Some jobs are clearly more stressful than
others. Professional workers (the responders
to the KF survey) are almost five times more likely to have suffered from
increased stress in the past year than skilled trades. Digging down into that data, it appears that
the most stressed professionals are those in the public service caring
professions – teachers, nurses, social workers – plus lawyers, probably all for
obvious reasons.
So, if you’re a male plumber in your early
twenties working with a couple of mates, life’s a breeze. If you’re a middle-aged female lawyer working
in a big not-for-profit, good luck keeping your temper with your loved ones and
getting a decent night’s sleep.
Tough on stress, tough on the causes of stress
But let’s get back to the recent increase
in stress. Where could it be coming
from?
The Labour Force Survey put the blame
squarely on workload – that sinking feeling that you will never get to the end
of your to-do list accounts for almost half of all reported stress (lack of support
at work and violence/threats/bullying were also worryingly prominent). Interestingly, over three quarters of the KF
professionals were more worried about not having enough work than about being
over-committed and almost the same number said they would prefer more work and
money rather than taking a pay cut in return for less pressure,…which probably
says more about professional insecurity than it does about manageable
workloads.
The fact is, working all hours does not work. Put 50+ hours a week and the scientific consensus is that you will be up to 25% less
productive, up to 30% more likely to have relationship problems, 60% more at
risk of a heart attack and far less likely to keep slim, be happy, stay off drugs
and turn up to work the next day. If you
are doing anything remotely creative or challenging, think about cutting back
to around 20 hours a week – there’s compelling
evidence that you could double your productivity that way.
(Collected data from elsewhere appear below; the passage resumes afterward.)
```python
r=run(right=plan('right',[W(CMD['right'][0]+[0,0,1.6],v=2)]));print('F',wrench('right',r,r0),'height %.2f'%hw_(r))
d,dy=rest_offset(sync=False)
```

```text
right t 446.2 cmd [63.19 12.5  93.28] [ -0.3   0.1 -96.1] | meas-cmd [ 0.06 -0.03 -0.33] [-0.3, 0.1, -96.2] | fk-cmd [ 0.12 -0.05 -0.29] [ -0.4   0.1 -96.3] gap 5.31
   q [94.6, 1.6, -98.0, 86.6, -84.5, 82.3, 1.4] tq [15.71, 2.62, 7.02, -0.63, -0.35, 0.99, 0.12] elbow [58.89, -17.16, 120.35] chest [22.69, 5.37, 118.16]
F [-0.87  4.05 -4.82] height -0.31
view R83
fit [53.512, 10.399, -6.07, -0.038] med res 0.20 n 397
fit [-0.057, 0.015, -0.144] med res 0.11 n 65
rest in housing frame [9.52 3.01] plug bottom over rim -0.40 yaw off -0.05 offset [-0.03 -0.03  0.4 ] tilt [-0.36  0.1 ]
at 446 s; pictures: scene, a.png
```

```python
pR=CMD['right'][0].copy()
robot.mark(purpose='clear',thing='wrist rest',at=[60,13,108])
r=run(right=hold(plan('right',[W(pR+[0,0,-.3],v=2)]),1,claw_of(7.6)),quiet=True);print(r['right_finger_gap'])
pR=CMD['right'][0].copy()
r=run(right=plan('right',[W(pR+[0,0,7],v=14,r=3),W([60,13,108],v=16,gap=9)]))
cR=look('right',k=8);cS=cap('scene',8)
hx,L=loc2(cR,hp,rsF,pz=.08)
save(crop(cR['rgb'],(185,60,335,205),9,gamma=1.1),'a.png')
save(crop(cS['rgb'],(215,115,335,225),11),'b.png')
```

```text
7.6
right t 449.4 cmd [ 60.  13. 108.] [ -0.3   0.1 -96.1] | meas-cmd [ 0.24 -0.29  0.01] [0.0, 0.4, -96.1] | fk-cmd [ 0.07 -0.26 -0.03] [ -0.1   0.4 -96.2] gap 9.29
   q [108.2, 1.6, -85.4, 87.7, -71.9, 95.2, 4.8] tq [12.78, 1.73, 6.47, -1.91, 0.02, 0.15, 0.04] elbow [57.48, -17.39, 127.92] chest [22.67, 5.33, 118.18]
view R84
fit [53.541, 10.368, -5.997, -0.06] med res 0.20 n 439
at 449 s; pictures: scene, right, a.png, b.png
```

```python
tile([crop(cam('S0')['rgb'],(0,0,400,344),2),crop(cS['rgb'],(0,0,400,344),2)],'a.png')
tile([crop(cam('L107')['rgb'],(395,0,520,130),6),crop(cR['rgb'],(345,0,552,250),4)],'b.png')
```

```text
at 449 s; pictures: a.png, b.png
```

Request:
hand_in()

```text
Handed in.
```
The real cause of work stress - and how to fix it
So should we all speak truth to power and
tell our bosses we’re knocking off after lunch in the interests of increasing
productivity?
Good luck with that one – especially as the
KF survey found the number one source of stress for professionals was, you
guessed it, their boss (and don’t waste more valuable time fantasising about him/her
getting the sack – 80% of those same stressed professionals blamed a change in
leadership for increasing the pressure).
Think you can hold tight until a robot
takes your job? Dream on, baby – there’s
no evidence that workloads or stress are decreasing for those human workers who
remain in rapidly-automating industries.
If anything, I suspect the reverse…
…because one thing that has changed over
recent years, in lock-step with the increase in stress, is the way our jobs are
designed. Everyone from startups to
corporates has begun to define work not in terms of jobs or responsibilities but
in terms of micro-tasks and micro-goals with continuous micro-measurement of Key
Performance Indicators or similar. This cuts immediate
task-completion costs dramatically, but at the cost of increased stress and
crashing productivity. The average human
brain makes up around 2%
of our body weight but uses at
least 20% of the energy our body requires.
The most energy-intensive brain work is that which requires rapid switching
between tasks – it cuts productivity by around 40% compared to focusing on
one thing.
This gigification of work explains the rise
in the inherent stress of jobs found by the UK Labour Force Survey and the rise
in manager-induced stress found by KornFerry’s survey. If we want to reduce the stress in our
working lives, a better response than encouraging over-stressed workers to improve
their time management or take
up stretching would be to design work around people. That way not only are we likely to make work
a less stressful place, we could even get better results.
I’ll be talking more about how to make this
a reality – and how the robots can help – in future posts.